一门心思想做亚历山大的皮洛士,不仅是犯了刻舟求剑的错误,还犯了商业文明与农耕文明鸡同鸭讲的问题。这一点,跟我们在上一节提到的希腊文明与波斯文明的碰撞,如出一辙。

所以皮洛士陷入了一个他百思不得其解的怪圈,不管他怎么取胜,在谈判桌上就是跟罗马人谈不拢。原本计划中的“以打促谈”根本就不存在,每次皮洛士费劲巴拉地打赢了一场战役,结果谈判的时候反而成了弱势的一方。罗马人觉得,一场搞不死你的战争是没有意义的,或者搞死你,或者你离开我的意大利。于是,胜利一方哭着喊着要和谈,失败一方一言不合就要掀桌子。

不得已,皮洛士只能离开亚平宁半岛,转战西西里岛了。

西西里岛问题,当时还并非罗马人要考虑的事情,也并非皮洛士所擅长的区域。几年之后,皮洛士被迫离开西西里,又一次回到了意大利。

公元前275年,皮洛士与罗马人会战于贝内温图(1)。这是皮洛士面对罗马人的第一次失败,然而却是最惨痛的一次失败。

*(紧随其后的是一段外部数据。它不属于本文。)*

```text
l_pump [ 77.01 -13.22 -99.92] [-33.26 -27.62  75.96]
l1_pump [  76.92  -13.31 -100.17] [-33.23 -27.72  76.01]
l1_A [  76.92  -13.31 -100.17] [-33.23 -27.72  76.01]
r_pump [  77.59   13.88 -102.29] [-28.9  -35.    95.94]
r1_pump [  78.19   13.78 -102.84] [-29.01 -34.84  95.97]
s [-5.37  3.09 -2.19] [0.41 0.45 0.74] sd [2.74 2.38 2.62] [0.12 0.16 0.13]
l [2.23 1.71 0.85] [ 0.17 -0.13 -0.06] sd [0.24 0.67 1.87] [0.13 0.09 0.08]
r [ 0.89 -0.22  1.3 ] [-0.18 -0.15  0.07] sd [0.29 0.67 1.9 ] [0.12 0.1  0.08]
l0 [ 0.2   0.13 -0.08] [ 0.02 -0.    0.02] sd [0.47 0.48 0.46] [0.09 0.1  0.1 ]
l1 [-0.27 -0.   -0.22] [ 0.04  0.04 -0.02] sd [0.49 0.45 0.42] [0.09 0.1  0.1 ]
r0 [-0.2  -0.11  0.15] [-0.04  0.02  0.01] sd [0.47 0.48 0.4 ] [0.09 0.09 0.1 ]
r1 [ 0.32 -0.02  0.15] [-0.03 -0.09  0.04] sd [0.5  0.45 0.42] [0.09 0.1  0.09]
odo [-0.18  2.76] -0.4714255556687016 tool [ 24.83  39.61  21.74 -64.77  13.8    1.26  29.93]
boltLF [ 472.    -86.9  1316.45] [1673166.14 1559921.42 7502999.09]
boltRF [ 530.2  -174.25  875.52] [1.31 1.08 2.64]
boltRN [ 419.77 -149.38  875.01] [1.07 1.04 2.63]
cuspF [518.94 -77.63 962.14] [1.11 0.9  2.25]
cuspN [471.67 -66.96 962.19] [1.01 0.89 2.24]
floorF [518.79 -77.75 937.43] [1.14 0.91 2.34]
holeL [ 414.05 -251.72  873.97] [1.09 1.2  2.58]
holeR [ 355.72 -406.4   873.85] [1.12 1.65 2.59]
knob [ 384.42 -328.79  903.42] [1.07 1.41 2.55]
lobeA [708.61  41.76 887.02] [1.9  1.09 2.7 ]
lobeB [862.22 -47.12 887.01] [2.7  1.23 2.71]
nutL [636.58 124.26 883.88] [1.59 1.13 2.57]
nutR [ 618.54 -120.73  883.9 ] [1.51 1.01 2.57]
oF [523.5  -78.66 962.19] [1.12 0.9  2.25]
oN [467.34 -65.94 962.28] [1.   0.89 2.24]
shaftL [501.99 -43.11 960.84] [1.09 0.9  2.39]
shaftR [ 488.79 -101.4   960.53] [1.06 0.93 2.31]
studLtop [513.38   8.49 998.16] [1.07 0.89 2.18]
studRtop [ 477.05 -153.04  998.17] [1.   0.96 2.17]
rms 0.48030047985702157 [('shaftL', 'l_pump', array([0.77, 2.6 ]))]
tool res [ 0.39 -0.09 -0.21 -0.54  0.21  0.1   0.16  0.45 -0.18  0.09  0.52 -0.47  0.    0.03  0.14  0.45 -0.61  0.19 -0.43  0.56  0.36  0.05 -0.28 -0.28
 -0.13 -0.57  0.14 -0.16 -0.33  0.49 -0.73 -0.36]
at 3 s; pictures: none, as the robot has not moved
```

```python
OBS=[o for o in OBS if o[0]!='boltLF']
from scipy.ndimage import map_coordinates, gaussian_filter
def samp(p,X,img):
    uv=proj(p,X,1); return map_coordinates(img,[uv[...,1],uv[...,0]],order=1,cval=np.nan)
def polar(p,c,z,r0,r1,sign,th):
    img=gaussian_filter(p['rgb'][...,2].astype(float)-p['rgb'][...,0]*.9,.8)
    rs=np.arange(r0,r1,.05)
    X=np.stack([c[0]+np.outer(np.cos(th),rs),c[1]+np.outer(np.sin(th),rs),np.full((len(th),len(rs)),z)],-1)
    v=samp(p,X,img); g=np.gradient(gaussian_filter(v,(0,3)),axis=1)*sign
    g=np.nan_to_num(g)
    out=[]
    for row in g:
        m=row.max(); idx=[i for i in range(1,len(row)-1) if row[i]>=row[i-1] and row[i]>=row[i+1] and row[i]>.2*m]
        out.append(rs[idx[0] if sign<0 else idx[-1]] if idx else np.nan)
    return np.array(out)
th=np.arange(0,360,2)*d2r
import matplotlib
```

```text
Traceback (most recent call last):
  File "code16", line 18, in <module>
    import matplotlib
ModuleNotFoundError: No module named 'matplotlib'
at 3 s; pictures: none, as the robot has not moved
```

“贝内温图战役”之后,皮洛士全员退出意大利,东归伊庇鲁斯。

至此,罗马人一统半岛南端,向南隔海相望西西里,向北继续经营山南高卢。

我们再补充一点尾声——退回巴尔干的皮洛士,依然念念不忘自己的初心,他甚至一度拿到了马其顿之王的头衔。只不过,再崇高的理想依然敌不过一句造化弄人。三年之后,皮洛士在讨伐希腊城邦斯巴达的过程中,意外死于一位老妈妈之手。最终,皮洛士带着深深的遗憾,结束了自己志大才疏的一生。